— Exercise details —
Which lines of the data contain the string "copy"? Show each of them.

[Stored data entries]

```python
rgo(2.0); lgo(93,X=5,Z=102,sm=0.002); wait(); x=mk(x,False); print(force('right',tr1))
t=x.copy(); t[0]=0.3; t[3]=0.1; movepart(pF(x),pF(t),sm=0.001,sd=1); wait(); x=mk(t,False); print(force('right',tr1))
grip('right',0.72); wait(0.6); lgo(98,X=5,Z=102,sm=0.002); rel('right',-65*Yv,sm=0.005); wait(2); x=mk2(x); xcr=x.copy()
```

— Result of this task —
t=x.copy(); t[0]=0.3; t[3]=0.1; movepart(pF(x),pF(t),sm=0.001,sd=1); wait(); x=mk(t,False); print(force('right',tr1))
grip('right',0.72); wait(0.6); lgo(98,X=5,Z=102,sm=0.002); rel('right',-65*Yv,sm=0.005); wait(2); x=mk2(x); xcr=x.copy()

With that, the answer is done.